Мы живем не по ту сторону границы и не по эту.

Везде живем.

И нигде.

Наша земля - ничья.

Нейтральная полоса.

А на нейтральной полосе, как известно - цветы необычайной красоты.

Кто это - мы?

Гиперборейцы.

Биармейцы.

Ультиматульцы.





                Домик-крошечка, в три окошечка

С вышек хорошо просматривается архангелами-полицейскими наш домик картонный, самострой незаконный, вечная времянка.

Низзя тут строиться.

Низзя, но ницшего.

Поставлю тебя на ладошку, маленький домик счастья, и буду любоваться.

Домик-крошечка в три окошечка, на прицеле у всех часовых, стоял на краю света при всех политических режимах. И жили в нем, поживали, Кукушка и Петух. Власть выбирала мишени покрупнее.

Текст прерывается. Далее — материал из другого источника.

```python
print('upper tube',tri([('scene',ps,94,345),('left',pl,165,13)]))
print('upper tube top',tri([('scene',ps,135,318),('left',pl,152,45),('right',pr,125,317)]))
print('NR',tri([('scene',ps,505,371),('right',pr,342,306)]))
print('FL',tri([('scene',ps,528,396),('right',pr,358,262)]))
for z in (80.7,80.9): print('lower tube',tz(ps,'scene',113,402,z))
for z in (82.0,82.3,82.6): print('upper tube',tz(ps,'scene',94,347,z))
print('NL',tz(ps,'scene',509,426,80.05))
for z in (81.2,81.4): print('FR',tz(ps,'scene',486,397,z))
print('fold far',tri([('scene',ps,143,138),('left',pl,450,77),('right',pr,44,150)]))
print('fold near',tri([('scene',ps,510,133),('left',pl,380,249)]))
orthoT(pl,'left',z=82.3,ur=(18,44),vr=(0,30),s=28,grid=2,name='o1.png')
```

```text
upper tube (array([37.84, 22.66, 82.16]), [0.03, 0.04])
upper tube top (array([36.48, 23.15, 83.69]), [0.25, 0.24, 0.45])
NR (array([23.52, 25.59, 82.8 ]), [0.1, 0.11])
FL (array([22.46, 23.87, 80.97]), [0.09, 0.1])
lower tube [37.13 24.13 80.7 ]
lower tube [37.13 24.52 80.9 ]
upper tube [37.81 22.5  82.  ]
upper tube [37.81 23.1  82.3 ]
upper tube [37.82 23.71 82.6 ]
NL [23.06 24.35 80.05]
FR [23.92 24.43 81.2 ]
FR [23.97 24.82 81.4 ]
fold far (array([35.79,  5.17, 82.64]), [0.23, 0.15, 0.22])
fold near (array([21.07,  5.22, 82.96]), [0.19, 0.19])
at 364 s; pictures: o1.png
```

Ни у богов, ни у супостатов, ни у родных начальников до Кукушки и Петушка руки (ружья) не дошли.

За что же, не боясь греха, петушка хвалит кукуха – за то, что хвалит он петушку. И никаких  «как им не стремно друг дружку хвалить?».

Хвалит, потому, что любит, и правильно делает, только так и можно жить мужу с женой.

Разбирают-критикуют пусть тебя другие, неродные, чужие, и тем уже неправые. А семья нужна, чтобы кто-нибудь тебя всегда хвалил. Ну, хоть кто-нибудь да должен всегда тебя одобрять и ободрять, широко признавать и высоко возносить, в мировом масштабе и даже выше. Хоть один, да пусть найдется, для кого ты гений и принц Юниверс. Восхищение, вот что нам реально нужно. Без него мы хиреем.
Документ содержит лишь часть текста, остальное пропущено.